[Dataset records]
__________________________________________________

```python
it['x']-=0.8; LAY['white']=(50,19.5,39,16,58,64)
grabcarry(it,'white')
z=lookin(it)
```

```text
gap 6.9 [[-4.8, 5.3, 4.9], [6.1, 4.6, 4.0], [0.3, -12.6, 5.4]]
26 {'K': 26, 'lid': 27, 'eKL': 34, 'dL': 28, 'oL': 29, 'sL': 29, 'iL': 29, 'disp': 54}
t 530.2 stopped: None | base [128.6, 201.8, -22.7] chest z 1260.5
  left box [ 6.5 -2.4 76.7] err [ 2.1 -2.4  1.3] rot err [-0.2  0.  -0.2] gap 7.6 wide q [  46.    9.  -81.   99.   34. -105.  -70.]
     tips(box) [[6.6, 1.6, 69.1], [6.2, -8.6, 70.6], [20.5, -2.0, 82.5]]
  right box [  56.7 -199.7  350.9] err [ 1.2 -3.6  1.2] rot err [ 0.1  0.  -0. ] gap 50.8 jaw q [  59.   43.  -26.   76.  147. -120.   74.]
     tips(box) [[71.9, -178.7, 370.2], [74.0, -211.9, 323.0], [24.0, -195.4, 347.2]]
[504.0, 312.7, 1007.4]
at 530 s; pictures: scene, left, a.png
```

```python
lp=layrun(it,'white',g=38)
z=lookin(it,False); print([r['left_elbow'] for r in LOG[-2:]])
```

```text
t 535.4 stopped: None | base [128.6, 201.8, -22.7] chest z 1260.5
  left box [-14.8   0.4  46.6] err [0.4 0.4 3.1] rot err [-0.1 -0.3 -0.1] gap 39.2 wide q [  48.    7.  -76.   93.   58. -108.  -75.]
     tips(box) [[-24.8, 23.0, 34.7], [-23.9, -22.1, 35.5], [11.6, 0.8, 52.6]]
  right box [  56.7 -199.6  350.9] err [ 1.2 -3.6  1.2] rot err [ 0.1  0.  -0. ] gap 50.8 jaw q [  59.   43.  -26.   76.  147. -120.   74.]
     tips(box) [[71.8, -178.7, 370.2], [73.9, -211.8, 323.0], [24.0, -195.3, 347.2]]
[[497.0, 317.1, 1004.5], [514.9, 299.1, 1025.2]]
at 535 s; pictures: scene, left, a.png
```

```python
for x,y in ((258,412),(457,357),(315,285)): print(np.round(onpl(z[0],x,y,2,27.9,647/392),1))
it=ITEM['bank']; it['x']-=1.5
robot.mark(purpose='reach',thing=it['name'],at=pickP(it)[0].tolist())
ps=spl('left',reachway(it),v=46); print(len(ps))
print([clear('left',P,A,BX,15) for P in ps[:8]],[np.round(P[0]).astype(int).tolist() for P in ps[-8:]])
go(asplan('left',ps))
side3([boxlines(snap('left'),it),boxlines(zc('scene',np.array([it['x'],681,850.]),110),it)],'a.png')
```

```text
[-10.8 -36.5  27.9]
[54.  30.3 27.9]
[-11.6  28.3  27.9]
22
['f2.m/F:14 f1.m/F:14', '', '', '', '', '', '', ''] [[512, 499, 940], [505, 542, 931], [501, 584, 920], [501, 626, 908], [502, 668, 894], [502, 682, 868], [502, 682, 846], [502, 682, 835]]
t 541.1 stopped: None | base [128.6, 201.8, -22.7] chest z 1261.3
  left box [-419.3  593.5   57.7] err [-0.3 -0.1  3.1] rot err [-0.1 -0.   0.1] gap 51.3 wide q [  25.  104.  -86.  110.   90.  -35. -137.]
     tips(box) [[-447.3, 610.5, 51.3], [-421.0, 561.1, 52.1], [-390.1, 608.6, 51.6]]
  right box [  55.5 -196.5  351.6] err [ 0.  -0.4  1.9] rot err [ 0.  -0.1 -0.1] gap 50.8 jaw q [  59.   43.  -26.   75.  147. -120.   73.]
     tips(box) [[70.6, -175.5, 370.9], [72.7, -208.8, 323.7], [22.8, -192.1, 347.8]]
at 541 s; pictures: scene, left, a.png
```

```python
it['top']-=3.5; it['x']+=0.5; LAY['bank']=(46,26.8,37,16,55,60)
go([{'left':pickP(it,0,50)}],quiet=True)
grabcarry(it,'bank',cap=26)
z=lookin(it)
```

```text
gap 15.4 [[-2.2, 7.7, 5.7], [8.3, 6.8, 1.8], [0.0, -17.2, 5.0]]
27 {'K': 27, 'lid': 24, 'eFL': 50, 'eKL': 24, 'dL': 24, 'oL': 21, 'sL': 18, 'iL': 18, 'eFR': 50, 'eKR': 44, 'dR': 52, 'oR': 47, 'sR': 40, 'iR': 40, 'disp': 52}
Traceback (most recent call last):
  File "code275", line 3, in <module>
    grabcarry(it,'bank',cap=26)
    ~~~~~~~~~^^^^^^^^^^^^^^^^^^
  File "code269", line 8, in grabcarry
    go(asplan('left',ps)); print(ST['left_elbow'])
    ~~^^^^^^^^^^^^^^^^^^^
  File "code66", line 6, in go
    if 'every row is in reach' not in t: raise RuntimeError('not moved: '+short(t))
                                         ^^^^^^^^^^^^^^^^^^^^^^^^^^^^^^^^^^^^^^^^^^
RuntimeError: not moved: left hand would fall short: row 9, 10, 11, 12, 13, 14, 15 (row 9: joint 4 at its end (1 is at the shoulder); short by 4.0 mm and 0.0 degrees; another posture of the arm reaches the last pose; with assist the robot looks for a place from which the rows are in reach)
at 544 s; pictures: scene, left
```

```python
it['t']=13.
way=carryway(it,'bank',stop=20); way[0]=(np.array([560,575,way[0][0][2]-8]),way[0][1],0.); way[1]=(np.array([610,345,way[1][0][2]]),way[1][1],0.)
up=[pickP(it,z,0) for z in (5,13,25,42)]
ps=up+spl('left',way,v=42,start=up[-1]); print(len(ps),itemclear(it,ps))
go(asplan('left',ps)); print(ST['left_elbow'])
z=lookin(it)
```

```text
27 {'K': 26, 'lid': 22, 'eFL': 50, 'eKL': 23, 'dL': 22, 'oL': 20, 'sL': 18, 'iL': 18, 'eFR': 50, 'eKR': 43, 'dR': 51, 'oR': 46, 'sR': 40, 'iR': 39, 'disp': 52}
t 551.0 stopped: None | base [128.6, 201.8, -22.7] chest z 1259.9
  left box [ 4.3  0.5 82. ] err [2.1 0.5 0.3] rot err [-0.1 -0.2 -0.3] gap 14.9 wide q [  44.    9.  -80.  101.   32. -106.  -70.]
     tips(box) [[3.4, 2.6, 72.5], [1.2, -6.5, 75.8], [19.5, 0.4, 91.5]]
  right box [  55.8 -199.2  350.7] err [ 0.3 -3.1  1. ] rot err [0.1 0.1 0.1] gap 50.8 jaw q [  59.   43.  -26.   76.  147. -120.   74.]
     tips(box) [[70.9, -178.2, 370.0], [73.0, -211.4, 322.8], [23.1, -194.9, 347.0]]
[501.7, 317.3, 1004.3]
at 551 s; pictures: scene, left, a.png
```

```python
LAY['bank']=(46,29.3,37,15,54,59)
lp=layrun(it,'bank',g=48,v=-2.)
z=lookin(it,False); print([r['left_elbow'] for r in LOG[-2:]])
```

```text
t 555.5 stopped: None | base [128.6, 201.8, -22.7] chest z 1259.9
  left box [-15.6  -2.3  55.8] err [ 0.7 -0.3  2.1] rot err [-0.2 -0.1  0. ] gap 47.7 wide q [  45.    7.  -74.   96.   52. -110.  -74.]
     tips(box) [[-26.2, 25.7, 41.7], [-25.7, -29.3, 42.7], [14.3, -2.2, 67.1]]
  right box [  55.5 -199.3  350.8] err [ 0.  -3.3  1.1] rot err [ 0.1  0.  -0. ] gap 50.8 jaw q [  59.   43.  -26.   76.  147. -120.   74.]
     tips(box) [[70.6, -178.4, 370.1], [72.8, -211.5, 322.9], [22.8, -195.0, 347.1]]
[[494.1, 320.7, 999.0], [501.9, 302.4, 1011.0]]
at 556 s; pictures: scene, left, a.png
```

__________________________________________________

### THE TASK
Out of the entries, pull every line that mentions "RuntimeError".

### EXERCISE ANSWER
    if 'every row is in reach' not in t: raise RuntimeError('not moved: '+short(t))
RuntimeError: not moved: left hand would fall short: row 9, 10, 11, 12, 13, 14, 15 (row 9: joint 4 at its end (1 is at the shoulder); short by 4.0 mm and 0.0 degrees; another posture of the arm reaches the last pose; with assist the robot looks for a place from which the rows are in reach)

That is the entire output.